La France va-t-elle se rendormir dans ses moiteurs estivales ? Mieux encore que le référendum d’initiative populaire, la sueur ne serait-elle pas le mode d’expression le plus égalitaire ? Feignant.e.s ou travailleu.r.ses, surbooké.e.s ou sédentaires, Françaises et Français n’auront d’autre revendication que la fraîcheur. Tous les ans, l’effet essuie-glace à la vanille des vacances débarrasse nos puissants des craintes de révolte populaire. « Allez ! On aura bien le temps d’y penser à la rentrée ! » Mais on sent que quelque chose cette année ne s’éteindra pas. Peut-être est-ce la raréfaction visible des insectes et des oiseaux, qui annonce une débâcle climatique inévitable « de notre vivant » ? Peut-être est-ce une réplique à distance de la déflagration médiatique des exigences de vérité de la vague #Metoo ? Peut-être est-ce la vision authentique d’une population française foncée, avec toutes ses nuances de couleur de peau, qui estompe enfin celle d’une population gauloise, « à l’ancienne », rose, quoi ? Peut-être sont-ce les images effrayantes des naufrages et des noyades humaines qui rendent moins désirables les flots bleus des vacanciers ? Les « migrants » ne prennent pas de vacances. Même ceux et celles qui partent se sentent un peu solidaires de ceux et celles qui ne s’en vont jamais.
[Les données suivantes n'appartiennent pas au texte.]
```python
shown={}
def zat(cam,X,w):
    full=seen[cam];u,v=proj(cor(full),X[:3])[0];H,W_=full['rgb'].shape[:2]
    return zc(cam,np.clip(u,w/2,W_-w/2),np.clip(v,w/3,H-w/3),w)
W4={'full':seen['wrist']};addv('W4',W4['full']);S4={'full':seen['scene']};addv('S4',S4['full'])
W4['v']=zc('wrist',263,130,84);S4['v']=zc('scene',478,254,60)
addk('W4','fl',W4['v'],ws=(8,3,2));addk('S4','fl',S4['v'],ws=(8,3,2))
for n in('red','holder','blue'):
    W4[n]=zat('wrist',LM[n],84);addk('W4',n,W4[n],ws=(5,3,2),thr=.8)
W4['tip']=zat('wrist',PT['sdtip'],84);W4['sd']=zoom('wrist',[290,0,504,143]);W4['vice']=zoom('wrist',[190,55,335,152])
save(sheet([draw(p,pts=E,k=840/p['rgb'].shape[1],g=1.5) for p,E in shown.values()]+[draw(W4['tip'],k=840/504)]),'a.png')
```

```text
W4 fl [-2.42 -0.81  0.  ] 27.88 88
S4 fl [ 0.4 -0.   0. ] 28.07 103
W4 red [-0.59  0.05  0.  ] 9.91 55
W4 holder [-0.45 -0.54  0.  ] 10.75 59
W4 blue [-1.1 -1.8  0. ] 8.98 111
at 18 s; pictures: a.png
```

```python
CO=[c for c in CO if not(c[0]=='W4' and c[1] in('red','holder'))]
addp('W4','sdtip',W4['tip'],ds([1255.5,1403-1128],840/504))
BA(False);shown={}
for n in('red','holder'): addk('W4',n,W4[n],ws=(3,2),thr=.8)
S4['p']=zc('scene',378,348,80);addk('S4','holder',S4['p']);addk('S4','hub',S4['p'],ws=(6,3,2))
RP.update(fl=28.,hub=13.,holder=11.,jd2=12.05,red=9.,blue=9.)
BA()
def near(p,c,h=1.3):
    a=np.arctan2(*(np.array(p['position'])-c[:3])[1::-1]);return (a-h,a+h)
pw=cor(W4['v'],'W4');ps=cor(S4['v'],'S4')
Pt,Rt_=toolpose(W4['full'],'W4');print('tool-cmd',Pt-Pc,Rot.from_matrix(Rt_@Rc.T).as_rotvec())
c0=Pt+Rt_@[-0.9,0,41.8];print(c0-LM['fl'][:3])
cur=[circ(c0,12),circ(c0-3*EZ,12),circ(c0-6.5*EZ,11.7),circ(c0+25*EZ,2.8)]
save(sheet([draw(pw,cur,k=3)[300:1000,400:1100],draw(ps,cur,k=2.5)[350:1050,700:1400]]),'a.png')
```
A la fête de la musique, sur les places et dans les ruelles, les gens étaient contents d’être des gens. Ils et elles ont dansé ensemble dans la nuit la plus courte de l’année. La trompette faisait la fête, le tambour des calembours, le trombone t’avait à la bonne, la grosse caisse avait de la fesse, le saxo du sexe et la clarinette vous tournait la tête. La France est gourmande et prend encore ce qu’elle peut attraper de bonheur à sa portée. Mais elle ne s’endort pas. Il y a quelque chose dans les regards…Une fierté, un air de gloire.